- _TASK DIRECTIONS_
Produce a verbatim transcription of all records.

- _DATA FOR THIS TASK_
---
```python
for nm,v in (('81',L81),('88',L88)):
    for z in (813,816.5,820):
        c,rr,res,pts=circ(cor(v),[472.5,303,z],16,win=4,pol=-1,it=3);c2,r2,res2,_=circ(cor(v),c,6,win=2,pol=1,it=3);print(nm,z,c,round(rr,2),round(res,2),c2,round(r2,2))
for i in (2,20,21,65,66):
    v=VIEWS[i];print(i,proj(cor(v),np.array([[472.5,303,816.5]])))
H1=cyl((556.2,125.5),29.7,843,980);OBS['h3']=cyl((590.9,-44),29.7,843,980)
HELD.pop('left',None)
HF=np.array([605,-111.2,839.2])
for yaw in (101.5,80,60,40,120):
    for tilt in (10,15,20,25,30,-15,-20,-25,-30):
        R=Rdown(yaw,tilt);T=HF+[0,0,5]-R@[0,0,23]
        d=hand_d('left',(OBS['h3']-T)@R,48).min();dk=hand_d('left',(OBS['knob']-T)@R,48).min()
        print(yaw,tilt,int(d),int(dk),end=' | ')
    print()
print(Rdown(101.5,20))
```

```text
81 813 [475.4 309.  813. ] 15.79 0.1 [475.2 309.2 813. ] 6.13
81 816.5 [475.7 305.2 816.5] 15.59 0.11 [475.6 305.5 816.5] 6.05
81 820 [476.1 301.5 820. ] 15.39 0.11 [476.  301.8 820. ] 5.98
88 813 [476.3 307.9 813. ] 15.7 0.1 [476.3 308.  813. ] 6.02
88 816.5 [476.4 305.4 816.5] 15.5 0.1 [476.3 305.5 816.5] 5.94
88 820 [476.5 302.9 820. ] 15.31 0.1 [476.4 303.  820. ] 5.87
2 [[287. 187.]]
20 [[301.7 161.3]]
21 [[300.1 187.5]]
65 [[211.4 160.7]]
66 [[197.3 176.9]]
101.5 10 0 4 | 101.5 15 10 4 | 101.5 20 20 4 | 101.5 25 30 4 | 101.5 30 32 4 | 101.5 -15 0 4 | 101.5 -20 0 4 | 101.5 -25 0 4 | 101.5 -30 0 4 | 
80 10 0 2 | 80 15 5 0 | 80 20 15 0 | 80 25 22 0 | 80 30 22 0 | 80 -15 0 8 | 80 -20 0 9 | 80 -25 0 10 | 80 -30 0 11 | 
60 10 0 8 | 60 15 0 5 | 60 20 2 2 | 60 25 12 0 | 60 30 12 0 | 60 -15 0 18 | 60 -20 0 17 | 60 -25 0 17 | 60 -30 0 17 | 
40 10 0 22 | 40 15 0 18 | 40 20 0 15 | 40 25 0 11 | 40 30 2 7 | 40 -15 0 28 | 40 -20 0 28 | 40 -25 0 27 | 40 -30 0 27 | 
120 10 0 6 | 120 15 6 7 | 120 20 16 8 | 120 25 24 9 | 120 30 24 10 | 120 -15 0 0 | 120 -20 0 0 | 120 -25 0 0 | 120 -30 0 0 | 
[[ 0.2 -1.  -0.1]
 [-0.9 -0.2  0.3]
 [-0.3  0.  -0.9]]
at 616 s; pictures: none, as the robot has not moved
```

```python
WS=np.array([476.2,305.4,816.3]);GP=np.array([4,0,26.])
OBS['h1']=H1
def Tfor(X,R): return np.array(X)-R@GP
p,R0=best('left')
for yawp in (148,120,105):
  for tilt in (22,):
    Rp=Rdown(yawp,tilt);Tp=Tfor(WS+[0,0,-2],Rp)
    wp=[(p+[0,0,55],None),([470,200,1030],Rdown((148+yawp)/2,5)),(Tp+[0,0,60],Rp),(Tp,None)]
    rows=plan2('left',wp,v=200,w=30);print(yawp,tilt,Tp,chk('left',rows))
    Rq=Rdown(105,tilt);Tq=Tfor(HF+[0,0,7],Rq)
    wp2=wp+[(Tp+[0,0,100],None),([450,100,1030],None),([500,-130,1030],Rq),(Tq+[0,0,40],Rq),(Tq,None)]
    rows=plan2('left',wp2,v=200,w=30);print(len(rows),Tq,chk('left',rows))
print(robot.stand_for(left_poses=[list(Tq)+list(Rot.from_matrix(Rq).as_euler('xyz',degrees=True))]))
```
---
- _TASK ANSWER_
```python
for nm,v in (('81',L81),('88',L88)):
    for z in (813,816.5,820):
        c,rr,res,pts=circ(cor(v),[472.5,303,z],16,win=4,pol=-1,it=3);c2,r2,res2,_=circ(cor(v),c,6,win=2,pol=1,it=3);print(nm,z,c,round(rr,2),round(res,2),c2,round(r2,2))
for i in (2,20,21,65,66):
    v=VIEWS[i];print(i,proj(cor(v),np.array([[472.5,303,816.5]])))
H1=cyl((556.2,125.5),29.7,843,980);OBS['h3']=cyl((590.9,-44),29.7,843,980)
HELD.pop('left',None)
HF=np.array([605,-111.2,839.2])
for yaw in (101.5,80,60,40,120):
    for tilt in (10,15,20,25,30,-15,-20,-25,-30):
        R=Rdown(yaw,tilt);T=HF+[0,0,5]-R@[0,0,23]
        d=hand_d('left',(OBS['h3']-T)@R,48).min();dk=hand_d('left',(OBS['knob']-T)@R,48).min()
        print(yaw,tilt,int(d),int(dk),end=' | ')
    print()
print(Rdown(101.5,20))
```

```text
81 813 [475.4 309.  813. ] 15.79 0.1 [475.2 309.2 813. ] 6.13
81 816.5 [475.7 305.2 816.5] 15.59 0.11 [475.6 305.5 816.5] 6.05
81 820 [476.1 301.5 820. ] 15.39 0.11 [476.  301.8 820. ] 5.98
88 813 [476.3 307.9 813. ] 15.7 0.1 [476.3 308.  813. ] 6.02
88 816.5 [476.4 305.4 816.5] 15.5 0.1 [476.3 305.5 816.5] 5.94
88 820 [476.5 302.9 820. ] 15.31 0.1 [476.4 303.  820. ] 5.87
2 [[287. 187.]]
20 [[301.7 161.3]]
21 [[300.1 187.5]]
65 [[211.4 160.7]]
66 [[197.3 176.9]]
101.5 10 0 4 | 101.5 15 10 4 | 101.5 20 20 4 | 101.5 25 30 4 | 101.5 30 32 4 | 101.5 -15 0 4 | 101.5 -20 0 4 | 101.5 -25 0 4 | 101.5 -30 0 4 | 
80 10 0 2 | 80 15 5 0 | 80 20 15 0 | 80 25 22 0 | 80 30 22 0 | 80 -15 0 8 | 80 -20 0 9 | 80 -25 0 10 | 80 -30 0 11 | 
60 10 0 8 | 60 15 0 5 | 60 20 2 2 | 60 25 12 0 | 60 30 12 0 | 60 -15 0 18 | 60 -20 0 17 | 60 -25 0 17 | 60 -30 0 17 | 
40 10 0 22 | 40 15 0 18 | 40 20 0 15 | 40 25 0 11 | 40 30 2 7 | 40 -15 0 28 | 40 -20 0 28 | 40 -25 0 27 | 40 -30 0 27 | 
120 10 0 6 | 120 15 6 7 | 120 20 16 8 | 120 25 24 9 | 120 30 24 10 | 120 -15 0 0 | 120 -20 0 0 | 120 -25 0 0 | 120 -30 0 0 | 
[[ 0.2 -1.  -0.1]
 [-0.9 -0.2  0.3]
 [-0.3  0.  -0.9]]
at 616 s; pictures: none, as the robot has not moved
```

```python
WS=np.array([476.2,305.4,816.3]);GP=np.array([4,0,26.])
OBS['h1']=H1
def Tfor(X,R): return np.array(X)-R@GP
p,R0=best('left')
for yawp in (148,120,105):
  for tilt in (22,):
    Rp=Rdown(yawp,tilt);Tp=Tfor(WS+[0,0,-2],Rp)
    wp=[(p+[0,0,55],None),([470,200,1030],Rdown((148+yawp)/2,5)),(Tp+[0,0,60],Rp),(Tp,None)]
    rows=plan2('left',wp,v=200,w=30);print(yawp,tilt,Tp,chk('left',rows))
    Rq=Rdown(105,tilt);Tq=Tfor(HF+[0,0,7],Rq)
    wp2=wp+[(Tp+[0,0,100],None),([450,100,1030],None),([500,-130,1030],Rq),(Tq+[0,0,40],Rq),(Tq,None)]
    rows=plan2('left',wp2,v=200,w=30);print(len(rows),Tq,chk('left',rows))
print(robot.stand_for(left_poses=[list(Tq)+list(Rot.from_matrix(Rq).as_euler('xyz',degrees=True))]))
```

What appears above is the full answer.